Колдуны - стр. 27
«Трух, трух, а инде и рысью, – сказал я ему. – Не нужно бояться, ничего у неё не выйдет. Как не вышло у Константина Николаевича в “Варшавском дневнике”».
«Почему?»
«Для газеты нужен успех; участие публики, если не сочувствие, то озлобление. А такое равнодушие ничем не пробить. Вот ты, когда читаешь – »
«Это вы читаете, Константин Петрович, а я так, глазами двигаю».
«Вот именно. И не ты один».
«Вам оно и на руку», – догадливо сказал Вася.
«Я в самом деле не люблю идеологов и не доверяю инициативе снизу, – признал я. – Никакой».
«Да? Тогда давайте вы мне продиктуете заключение».
Не знаю, как так вышло, но по мере того, как я осваивался в теперешнем Своде законов, Вася сваливал на меня всё больше своей работы: уже не совет спрашивал, а нахально просил продиктовать. Я был заинтригован и не заметил, как втянулся.
Нормативным актам двадцать первого века, кособоким и небрежно составленным, соответствовал стиль рядовой документации – а тому было прискорбно далеко не только до образцовых бумаг Государственной канцелярии и шоколадного слога Госсовета. Под пером (под, увы, пальцами) Васи и его коллег, ближних и дальних, русский язык представал искалеченным, ободранным, недостаточным и в то же время – рыхлым, где – рахит, где – водянка; развинченные суставы, бессмысленный осовелый взгляд. И, вновь увы, был это не природный уродец, а гомункулюс, выпестованный плод всё тех же подьячих-алхимиков. Неспособность одних, лукавый ум другого, староприказные увёртки – всё смешивалось в их ужасном котле и шло в дело.

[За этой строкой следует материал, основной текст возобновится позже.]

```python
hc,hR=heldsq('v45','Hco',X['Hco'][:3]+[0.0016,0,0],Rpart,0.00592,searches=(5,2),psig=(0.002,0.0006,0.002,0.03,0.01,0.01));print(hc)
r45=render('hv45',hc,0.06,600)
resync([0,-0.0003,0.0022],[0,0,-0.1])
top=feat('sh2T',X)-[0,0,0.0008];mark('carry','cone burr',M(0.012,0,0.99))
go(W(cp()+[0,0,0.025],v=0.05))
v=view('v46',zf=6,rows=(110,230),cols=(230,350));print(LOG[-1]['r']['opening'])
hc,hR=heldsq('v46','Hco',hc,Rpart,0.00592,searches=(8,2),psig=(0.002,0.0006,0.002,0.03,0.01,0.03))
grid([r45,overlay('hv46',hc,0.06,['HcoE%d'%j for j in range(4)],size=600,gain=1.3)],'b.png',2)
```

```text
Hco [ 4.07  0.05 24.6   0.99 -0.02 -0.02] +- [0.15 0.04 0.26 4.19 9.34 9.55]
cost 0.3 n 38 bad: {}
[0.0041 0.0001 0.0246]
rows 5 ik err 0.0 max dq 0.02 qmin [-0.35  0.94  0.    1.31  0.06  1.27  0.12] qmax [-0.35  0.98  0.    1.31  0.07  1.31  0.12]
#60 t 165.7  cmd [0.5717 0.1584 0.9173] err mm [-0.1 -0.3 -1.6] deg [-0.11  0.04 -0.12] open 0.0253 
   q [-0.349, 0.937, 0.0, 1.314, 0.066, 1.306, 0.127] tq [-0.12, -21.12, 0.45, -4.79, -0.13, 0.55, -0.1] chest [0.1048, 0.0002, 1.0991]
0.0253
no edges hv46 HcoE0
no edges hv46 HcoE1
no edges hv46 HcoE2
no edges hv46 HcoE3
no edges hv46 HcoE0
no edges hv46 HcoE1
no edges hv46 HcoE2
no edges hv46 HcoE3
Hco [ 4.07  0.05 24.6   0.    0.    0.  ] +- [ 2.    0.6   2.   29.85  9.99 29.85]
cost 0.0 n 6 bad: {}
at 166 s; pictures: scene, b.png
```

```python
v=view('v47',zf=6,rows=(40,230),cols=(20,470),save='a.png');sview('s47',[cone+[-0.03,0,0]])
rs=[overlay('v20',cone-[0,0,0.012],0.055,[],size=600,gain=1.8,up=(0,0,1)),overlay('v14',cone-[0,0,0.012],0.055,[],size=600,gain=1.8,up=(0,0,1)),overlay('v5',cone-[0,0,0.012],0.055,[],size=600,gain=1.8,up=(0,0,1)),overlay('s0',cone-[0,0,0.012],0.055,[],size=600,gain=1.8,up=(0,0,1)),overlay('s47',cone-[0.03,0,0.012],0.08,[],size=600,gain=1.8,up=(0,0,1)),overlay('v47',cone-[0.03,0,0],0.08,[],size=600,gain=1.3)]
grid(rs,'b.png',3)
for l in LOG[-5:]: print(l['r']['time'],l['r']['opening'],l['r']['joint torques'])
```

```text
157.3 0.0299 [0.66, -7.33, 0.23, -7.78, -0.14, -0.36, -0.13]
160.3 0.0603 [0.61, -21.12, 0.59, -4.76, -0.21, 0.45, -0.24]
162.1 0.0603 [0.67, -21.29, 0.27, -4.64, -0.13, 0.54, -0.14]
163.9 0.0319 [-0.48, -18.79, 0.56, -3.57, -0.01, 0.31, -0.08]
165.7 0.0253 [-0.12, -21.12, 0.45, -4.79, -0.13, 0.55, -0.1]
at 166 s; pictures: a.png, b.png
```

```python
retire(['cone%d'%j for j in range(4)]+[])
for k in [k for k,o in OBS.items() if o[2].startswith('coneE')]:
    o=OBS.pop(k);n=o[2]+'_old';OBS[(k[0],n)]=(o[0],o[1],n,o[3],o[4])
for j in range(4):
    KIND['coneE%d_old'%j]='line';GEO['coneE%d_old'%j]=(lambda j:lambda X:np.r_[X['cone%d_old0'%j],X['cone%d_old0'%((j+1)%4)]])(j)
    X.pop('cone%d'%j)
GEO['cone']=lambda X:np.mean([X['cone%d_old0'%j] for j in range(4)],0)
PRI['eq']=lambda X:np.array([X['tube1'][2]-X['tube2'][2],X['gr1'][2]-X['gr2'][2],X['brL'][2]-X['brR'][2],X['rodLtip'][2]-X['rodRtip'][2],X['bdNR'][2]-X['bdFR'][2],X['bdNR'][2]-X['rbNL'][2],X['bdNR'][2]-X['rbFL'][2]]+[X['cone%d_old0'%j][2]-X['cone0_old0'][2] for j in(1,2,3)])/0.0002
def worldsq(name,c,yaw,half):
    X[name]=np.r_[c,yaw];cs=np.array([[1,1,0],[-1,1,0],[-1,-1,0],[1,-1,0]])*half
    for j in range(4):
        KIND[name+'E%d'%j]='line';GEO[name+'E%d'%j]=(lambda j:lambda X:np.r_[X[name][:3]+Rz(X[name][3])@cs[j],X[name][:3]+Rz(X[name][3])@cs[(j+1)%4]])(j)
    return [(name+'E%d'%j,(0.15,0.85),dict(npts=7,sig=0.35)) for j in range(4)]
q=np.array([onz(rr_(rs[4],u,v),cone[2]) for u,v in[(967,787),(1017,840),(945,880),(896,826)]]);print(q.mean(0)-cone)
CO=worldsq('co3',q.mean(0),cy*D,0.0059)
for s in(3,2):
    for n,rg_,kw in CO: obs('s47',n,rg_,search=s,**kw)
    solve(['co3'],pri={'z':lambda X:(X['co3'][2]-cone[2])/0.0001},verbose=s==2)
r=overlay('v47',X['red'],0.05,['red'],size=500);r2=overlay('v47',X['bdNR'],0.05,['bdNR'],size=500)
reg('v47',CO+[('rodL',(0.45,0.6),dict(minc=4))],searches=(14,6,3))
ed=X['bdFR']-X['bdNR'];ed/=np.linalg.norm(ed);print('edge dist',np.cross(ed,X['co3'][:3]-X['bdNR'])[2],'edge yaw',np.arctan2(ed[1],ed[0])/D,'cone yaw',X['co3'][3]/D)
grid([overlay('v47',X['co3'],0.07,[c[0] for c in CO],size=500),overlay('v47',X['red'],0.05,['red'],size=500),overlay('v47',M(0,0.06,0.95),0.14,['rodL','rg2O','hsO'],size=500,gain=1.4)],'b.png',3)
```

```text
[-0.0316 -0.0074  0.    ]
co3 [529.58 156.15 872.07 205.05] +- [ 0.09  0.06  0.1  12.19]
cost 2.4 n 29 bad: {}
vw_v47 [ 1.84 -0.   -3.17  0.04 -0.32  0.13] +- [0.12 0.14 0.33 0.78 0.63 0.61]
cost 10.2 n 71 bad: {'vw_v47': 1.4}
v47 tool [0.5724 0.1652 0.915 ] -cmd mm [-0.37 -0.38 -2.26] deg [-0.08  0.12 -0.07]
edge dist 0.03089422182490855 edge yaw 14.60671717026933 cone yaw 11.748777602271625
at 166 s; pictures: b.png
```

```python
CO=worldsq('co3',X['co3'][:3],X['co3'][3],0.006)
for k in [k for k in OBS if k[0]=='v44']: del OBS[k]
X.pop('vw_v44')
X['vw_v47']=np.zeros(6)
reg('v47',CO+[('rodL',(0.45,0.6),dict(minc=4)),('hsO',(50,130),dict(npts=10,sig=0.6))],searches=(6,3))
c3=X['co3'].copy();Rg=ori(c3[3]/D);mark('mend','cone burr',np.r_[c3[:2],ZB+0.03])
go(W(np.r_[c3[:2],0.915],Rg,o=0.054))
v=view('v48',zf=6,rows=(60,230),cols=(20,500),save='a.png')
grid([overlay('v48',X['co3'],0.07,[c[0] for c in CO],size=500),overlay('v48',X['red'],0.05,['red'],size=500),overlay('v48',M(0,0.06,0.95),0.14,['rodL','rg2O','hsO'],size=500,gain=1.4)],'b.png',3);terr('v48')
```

Не сразу мне удалось показать, какой ловкой, поджарой и, главное, понятной может быть официальная бумага.
Никаких длинных периодов. Много точек. Мало запятых. Богатство содержания в немногих словах. Краткая, но сильная аргументация. Неуклонно логичное развитие мысли. Подбор слов простых, но строгих – ничего выспреннего, ничего смешного.
«Посмотрим, что Ольга Павловна на это скажет», – злорадно сказал Вася.
«Прекрасно я знаю, что она скажет. Справки учинить никак невозможно, делать по заведённому».
«Ну, не этими словами…»
Дело спас Фомин, случайно и с удовольствием прочитавший вперёд Ольги Павловны наш отчёт. «Понятно, как будто сам писал», – милостиво сказал он. «Я Фоме в фавориты не хочу!» – сказал Вася. «Вы его не слушайте, Константин Петрович, – сказала Шаховская. – Фома уйдёт на повышение в Смольный, заберёт нас с собою: плохо, что ли. Будем полноценный журнал издавать». «Мы? – сказал Вася. – Мы?!» – «Кто-то же должен давать советы практической политики».
Закончив писать (под диктовку), Вася ощутил, что славно поработал и должен отдохнуть. Мы отправились обедать.
В итальянском заведении, любимом мелкочиновным людом, за угловым столиком сидели Шаховская и Лев Вражкин.
– Ты, Лёва, не человек, – говорила Шаховская в ярости, – ты карьерный автомат. Я не понимаю, зачем тебе карьера вообще. Ты же развлекаться не умеешь и вряд ли хочешь. Не пьёшь!
– Не пью.
– Не куришь!
– Не курю.
– Ни во что не играешь!
– Совсем ни во что.
– За девочками не бегаешь!
– Куда мне.
– Может, хотя бы за мальчиками? – С неуверенной надеждой.
– Нет, Шаховская, и не за мальчиками тоже.
– Сериалы и те не смотришь!
– Да. Вот получу генеральский мундир, вобью в стенку гвоздик, повешу на распялочке и на него буду смотреть, любоваться.